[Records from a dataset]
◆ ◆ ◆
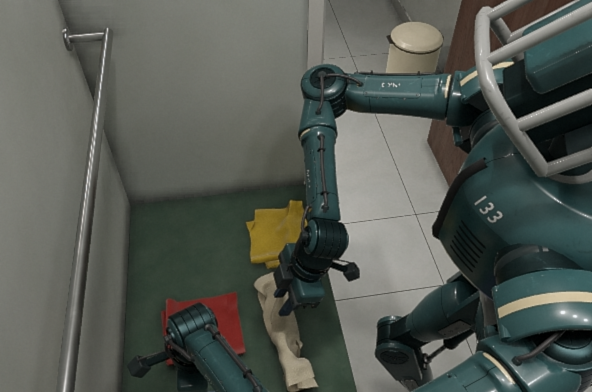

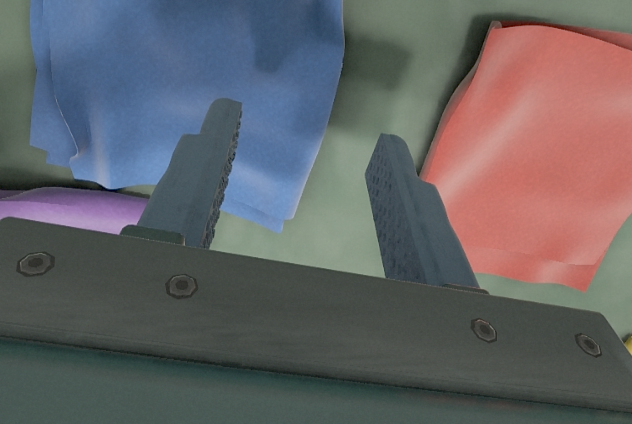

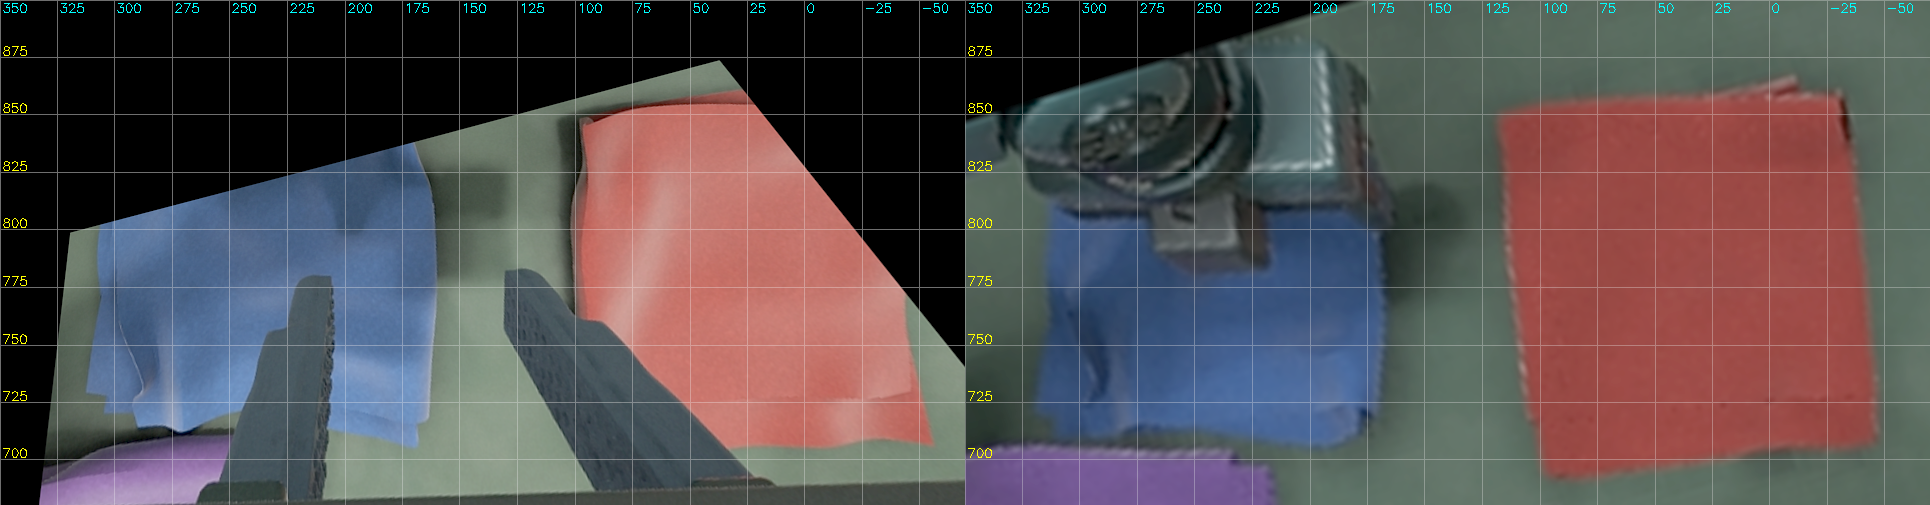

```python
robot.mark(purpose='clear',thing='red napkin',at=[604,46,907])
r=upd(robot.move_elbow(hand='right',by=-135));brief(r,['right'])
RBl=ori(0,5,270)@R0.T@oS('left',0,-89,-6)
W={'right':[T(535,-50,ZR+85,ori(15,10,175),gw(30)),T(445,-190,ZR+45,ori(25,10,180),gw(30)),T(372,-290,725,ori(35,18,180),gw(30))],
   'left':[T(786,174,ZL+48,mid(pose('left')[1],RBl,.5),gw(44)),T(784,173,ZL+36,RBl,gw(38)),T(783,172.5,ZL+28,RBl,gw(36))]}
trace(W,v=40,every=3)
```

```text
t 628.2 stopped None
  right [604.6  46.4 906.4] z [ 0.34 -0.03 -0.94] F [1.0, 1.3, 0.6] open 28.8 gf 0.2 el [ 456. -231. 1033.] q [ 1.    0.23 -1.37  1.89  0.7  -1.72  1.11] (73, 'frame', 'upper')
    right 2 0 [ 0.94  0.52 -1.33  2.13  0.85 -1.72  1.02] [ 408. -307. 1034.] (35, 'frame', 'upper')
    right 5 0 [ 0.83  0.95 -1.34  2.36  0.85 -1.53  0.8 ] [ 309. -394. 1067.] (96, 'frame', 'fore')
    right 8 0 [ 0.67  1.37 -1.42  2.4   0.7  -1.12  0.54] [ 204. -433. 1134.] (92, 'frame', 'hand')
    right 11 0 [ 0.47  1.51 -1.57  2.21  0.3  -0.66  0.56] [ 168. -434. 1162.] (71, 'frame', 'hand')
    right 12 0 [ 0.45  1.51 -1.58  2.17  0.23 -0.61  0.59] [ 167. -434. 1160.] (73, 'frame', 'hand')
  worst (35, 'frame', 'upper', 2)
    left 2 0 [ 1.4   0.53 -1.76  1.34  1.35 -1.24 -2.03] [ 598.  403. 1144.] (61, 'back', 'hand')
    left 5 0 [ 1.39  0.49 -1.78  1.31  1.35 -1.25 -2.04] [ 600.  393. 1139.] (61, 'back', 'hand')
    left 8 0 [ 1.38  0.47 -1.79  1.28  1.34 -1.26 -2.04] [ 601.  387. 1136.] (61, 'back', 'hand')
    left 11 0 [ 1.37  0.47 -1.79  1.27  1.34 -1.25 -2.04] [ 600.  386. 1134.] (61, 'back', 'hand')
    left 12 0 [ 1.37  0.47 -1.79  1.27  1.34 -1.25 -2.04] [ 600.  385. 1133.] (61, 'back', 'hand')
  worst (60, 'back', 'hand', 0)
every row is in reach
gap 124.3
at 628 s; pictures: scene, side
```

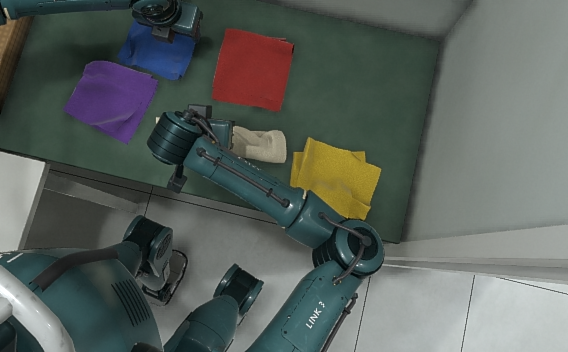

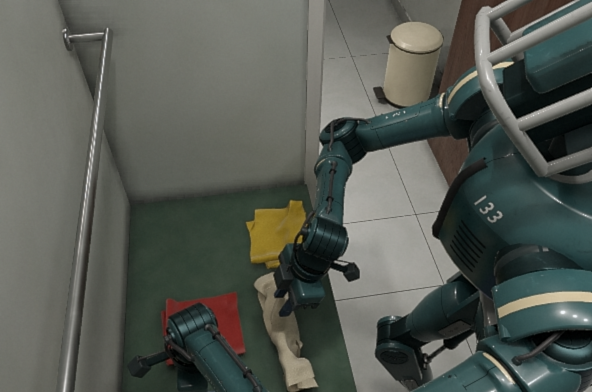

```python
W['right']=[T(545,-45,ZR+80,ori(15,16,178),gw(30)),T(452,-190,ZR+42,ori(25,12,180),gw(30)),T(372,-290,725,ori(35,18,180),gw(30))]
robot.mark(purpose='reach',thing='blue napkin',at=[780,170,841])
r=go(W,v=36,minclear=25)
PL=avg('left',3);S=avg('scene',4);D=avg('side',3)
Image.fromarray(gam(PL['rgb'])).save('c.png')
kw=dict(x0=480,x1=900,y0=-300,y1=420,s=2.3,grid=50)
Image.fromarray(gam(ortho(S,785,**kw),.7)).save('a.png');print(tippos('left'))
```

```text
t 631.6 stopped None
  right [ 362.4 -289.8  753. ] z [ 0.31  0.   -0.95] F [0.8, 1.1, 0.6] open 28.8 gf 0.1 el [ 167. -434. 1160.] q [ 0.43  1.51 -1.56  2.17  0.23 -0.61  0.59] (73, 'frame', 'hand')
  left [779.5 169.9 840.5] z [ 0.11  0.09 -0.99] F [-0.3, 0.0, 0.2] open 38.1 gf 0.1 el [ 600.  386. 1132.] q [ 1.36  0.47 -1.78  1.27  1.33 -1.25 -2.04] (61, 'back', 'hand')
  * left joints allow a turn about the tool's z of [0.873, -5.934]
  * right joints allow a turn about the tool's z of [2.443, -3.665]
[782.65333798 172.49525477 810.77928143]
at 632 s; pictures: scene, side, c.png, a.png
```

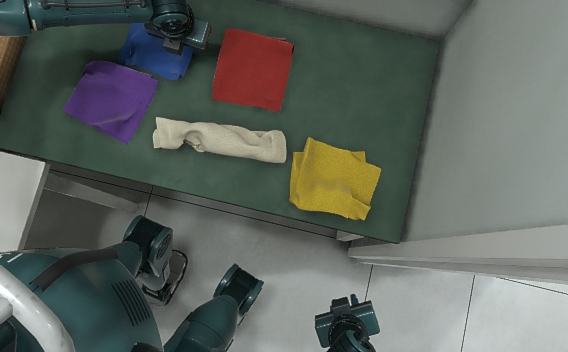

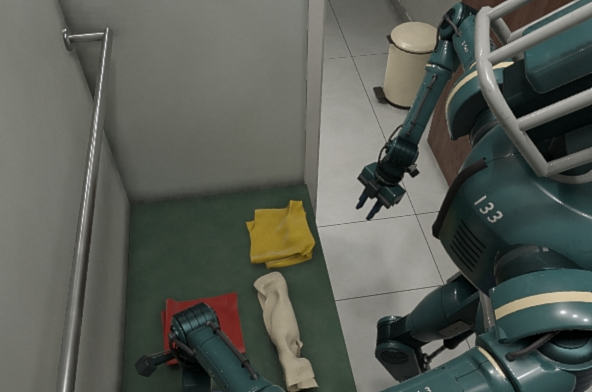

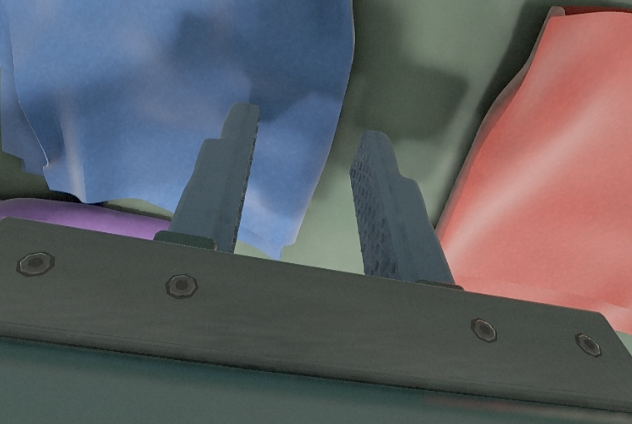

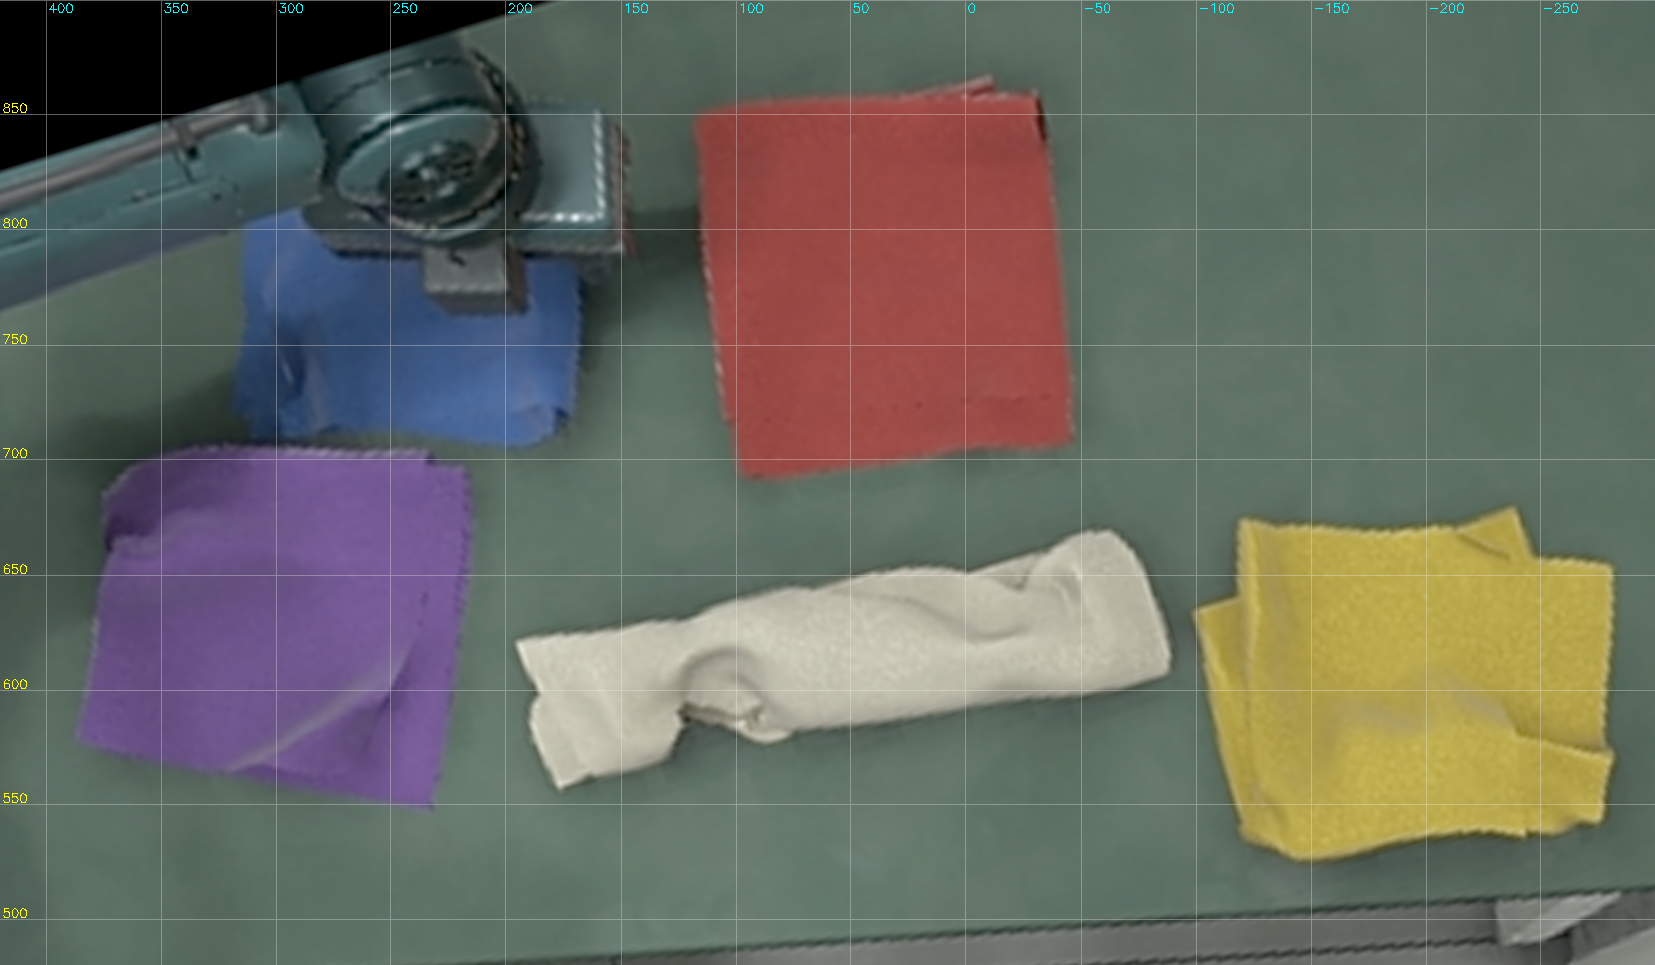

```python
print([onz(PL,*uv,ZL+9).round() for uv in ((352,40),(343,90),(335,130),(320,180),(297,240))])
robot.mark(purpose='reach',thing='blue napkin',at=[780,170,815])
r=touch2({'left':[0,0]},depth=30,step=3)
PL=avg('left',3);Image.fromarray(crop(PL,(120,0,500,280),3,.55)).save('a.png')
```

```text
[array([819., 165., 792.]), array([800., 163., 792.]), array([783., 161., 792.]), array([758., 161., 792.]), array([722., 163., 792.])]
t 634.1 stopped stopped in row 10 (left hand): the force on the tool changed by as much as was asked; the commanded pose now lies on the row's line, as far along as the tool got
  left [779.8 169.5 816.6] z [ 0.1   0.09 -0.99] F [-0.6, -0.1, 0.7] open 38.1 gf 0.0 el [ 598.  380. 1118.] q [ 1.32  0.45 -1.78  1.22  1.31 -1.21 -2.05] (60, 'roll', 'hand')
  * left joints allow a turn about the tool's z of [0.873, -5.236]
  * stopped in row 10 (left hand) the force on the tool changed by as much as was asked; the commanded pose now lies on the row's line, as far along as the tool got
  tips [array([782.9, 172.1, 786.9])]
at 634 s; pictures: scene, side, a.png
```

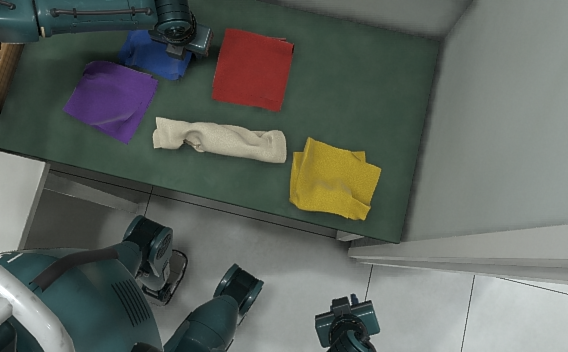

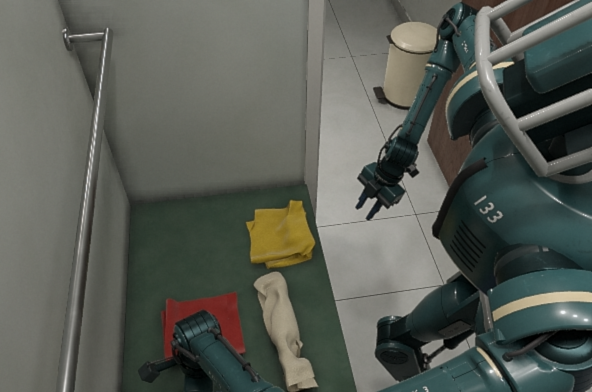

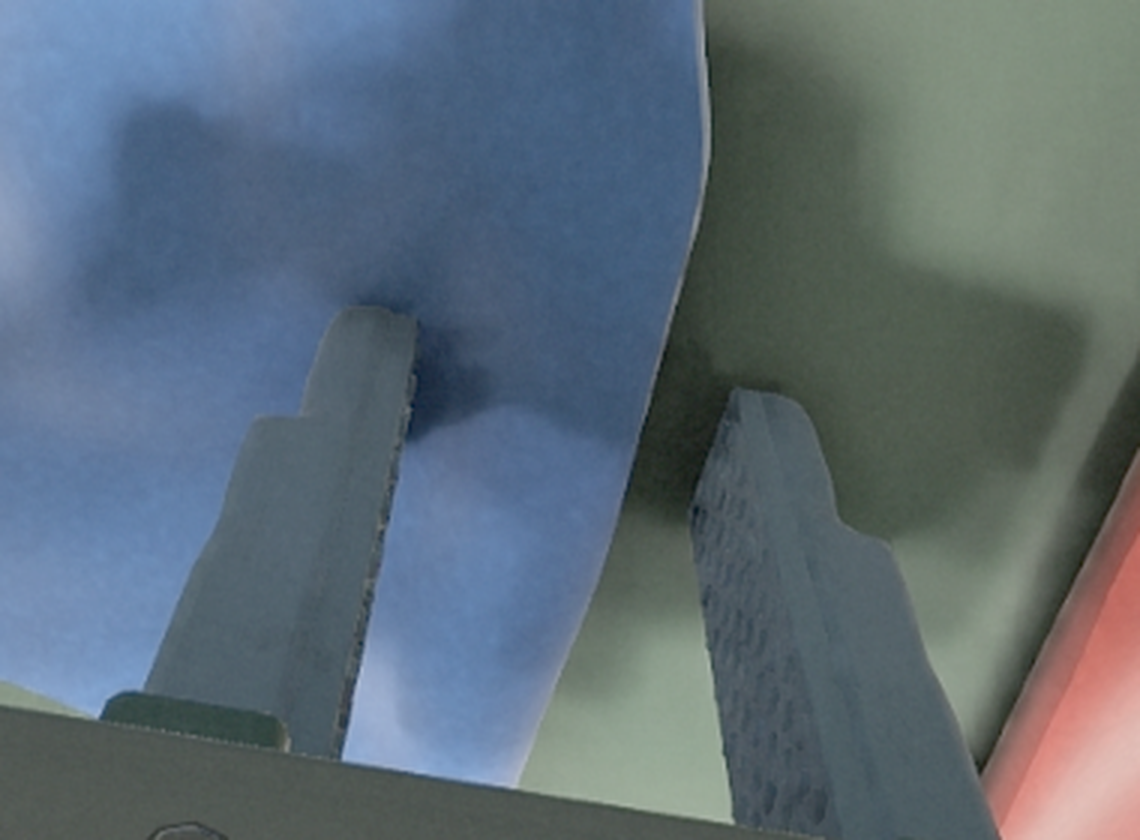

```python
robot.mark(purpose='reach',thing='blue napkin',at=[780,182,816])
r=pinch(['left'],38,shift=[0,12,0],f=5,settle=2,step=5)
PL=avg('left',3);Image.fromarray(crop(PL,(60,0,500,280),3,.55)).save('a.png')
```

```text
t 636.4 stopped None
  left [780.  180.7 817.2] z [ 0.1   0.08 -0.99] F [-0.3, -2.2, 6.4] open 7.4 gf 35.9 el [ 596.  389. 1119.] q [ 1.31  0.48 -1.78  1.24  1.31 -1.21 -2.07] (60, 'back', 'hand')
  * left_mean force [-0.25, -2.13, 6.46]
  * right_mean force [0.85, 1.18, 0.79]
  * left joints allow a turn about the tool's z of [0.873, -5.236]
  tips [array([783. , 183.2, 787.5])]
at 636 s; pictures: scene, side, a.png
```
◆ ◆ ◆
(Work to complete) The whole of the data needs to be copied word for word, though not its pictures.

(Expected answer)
```python
robot.mark(purpose='clear',thing='red napkin',at=[604,46,907])
r=upd(robot.move_elbow(hand='right',by=-135));brief(r,['right'])
RBl=ori(0,5,270)@R0.T@oS('left',0,-89,-6)
W={'right':[T(535,-50,ZR+85,ori(15,10,175),gw(30)),T(445,-190,ZR+45,ori(25,10,180),gw(30)),T(372,-290,725,ori(35,18,180),gw(30))],
   'left':[T(786,174,ZL+48,mid(pose('left')[1],RBl,.5),gw(44)),T(784,173,ZL+36,RBl,gw(38)),T(783,172.5,ZL+28,RBl,gw(36))]}
trace(W,v=40,every=3)
```

```text
t 628.2 stopped None
  right [604.6  46.4 906.4] z [ 0.34 -0.03 -0.94] F [1.0, 1.3, 0.6] open 28.8 gf 0.2 el [ 456. -231. 1033.] q [ 1.    0.23 -1.37  1.89  0.7  -1.72  1.11] (73, 'frame', 'upper')
    right 2 0 [ 0.94  0.52 -1.33  2.13  0.85 -1.72  1.02] [ 408. -307. 1034.] (35, 'frame', 'upper')
    right 5 0 [ 0.83  0.95 -1.34  2.36  0.85 -1.53  0.8 ] [ 309. -394. 1067.] (96, 'frame', 'fore')
    right 8 0 [ 0.67  1.37 -1.42  2.4   0.7  -1.12  0.54] [ 204. -433. 1134.] (92, 'frame', 'hand')
    right 11 0 [ 0.47  1.51 -1.57  2.21  0.3  -0.66  0.56] [ 168. -434. 1162.] (71, 'frame', 'hand')
    right 12 0 [ 0.45  1.51 -1.58  2.17  0.23 -0.61  0.59] [ 167. -434. 1160.] (73, 'frame', 'hand')
  worst (35, 'frame', 'upper', 2)
    left 2 0 [ 1.4   0.53 -1.76  1.34  1.35 -1.24 -2.03] [ 598.  403. 1144.] (61, 'back', 'hand')
    left 5 0 [ 1.39  0.49 -1.78  1.31  1.35 -1.25 -2.04] [ 600.  393. 1139.] (61, 'back', 'hand')
    left 8 0 [ 1.38  0.47 -1.79  1.28  1.34 -1.26 -2.04] [ 601.  387. 1136.] (61, 'back', 'hand')
    left 11 0 [ 1.37  0.47 -1.79  1.27  1.34 -1.25 -2.04] [ 600.  386. 1134.] (61, 'back', 'hand')
    left 12 0 [ 1.37  0.47 -1.79  1.27  1.34 -1.25 -2.04] [ 600.  385. 1133.] (61, 'back', 'hand')
  worst (60, 'back', 'hand', 0)
every row is in reach
gap 124.3
at 628 s; pictures: scene, side
```



```python
W['right']=[T(545,-45,ZR+80,ori(15,16,178),gw(30)),T(452,-190,ZR+42,ori(25,12,180),gw(30)),T(372,-290,725,ori(35,18,180),gw(30))]
robot.mark(purpose='reach',thing='blue napkin',at=[780,170,841])
r=go(W,v=36,minclear=25)
PL=avg('left',3);S=avg('scene',4);D=avg('side',3)
Image.fromarray(gam(PL['rgb'])).save('c.png')
kw=dict(x0=480,x1=900,y0=-300,y1=420,s=2.3,grid=50)
Image.fromarray(gam(ortho(S,785,**kw),.7)).save('a.png');print(tippos('left'))
```

```text
t 631.6 stopped None
  right [ 362.4 -289.8  753. ] z [ 0.31  0.   -0.95] F [0.8, 1.1, 0.6] open 28.8 gf 0.1 el [ 167. -434. 1160.] q [ 0.43  1.51 -1.56  2.17  0.23 -0.61  0.59] (73, 'frame', 'hand')
  left [779.5 169.9 840.5] z [ 0.11  0.09 -0.99] F [-0.3, 0.0, 0.2] open 38.1 gf 0.1 el [ 600.  386. 1132.] q [ 1.36  0.47 -1.78  1.27  1.33 -1.25 -2.04] (61, 'back', 'hand')
  * left joints allow a turn about the tool's z of [0.873, -5.934]
  * right joints allow a turn about the tool's z of [2.443, -3.665]
[782.65333798 172.49525477 810.77928143]
at 632 s; pictures: scene, side, c.png, a.png
```





```python
print([onz(PL,*uv,ZL+9).round() for uv in ((352,40),(343,90),(335,130),(320,180),(297,240))])
robot.mark(purpose='reach',thing='blue napkin',at=[780,170,815])
r=touch2({'left':[0,0]},depth=30,step=3)
PL=avg('left',3);Image.fromarray(crop(PL,(120,0,500,280),3,.55)).save('a.png')
```

```text
[array([819., 165., 792.]), array([800., 163., 792.]), array([783., 161., 792.]), array([758., 161., 792.]), array([722., 163., 792.])]
t 634.1 stopped stopped in row 10 (left hand): the force on the tool changed by as much as was asked; the commanded pose now lies on the row's line, as far along as the tool got
  left [779.8 169.5 816.6] z [ 0.1   0.09 -0.99] F [-0.6, -0.1, 0.7] open 38.1 gf 0.0 el [ 598.  380. 1118.] q [ 1.32  0.45 -1.78  1.22  1.31 -1.21 -2.05] (60, 'roll', 'hand')
  * left joints allow a turn about the tool's z of [0.873, -5.236]
  * stopped in row 10 (left hand) the force on the tool changed by as much as was asked; the commanded pose now lies on the row's line, as far along as the tool got
  tips [array([782.9, 172.1, 786.9])]
at 634 s; pictures: scene, side, a.png
```




```python
robot.mark(purpose='reach',thing='blue napkin',at=[780,182,816])
r=pinch(['left'],38,shift=[0,12,0],f=5,settle=2,step=5)
PL=avg('left',3);Image.fromarray(crop(PL,(60,0,500,280),3,.55)).save('a.png')
```

```text
t 636.4 stopped None
  left [780.  180.7 817.2] z [ 0.1   0.08 -0.99] F [-0.3, -2.2, 6.4] open 7.4 gf 35.9 el [ 596.  389. 1119.] q [ 1.31  0.48 -1.78  1.24  1.31 -1.21 -2.07] (60, 'back', 'hand')
  * left_mean force [-0.25, -2.13, 6.46]
  * right_mean force [0.85, 1.18, 0.79]
  * left joints allow a turn about the tool's z of [0.873, -5.236]
  tips [array([783. , 183.2, 787.5])]
at 636 s; pictures: scene, side, a.png
```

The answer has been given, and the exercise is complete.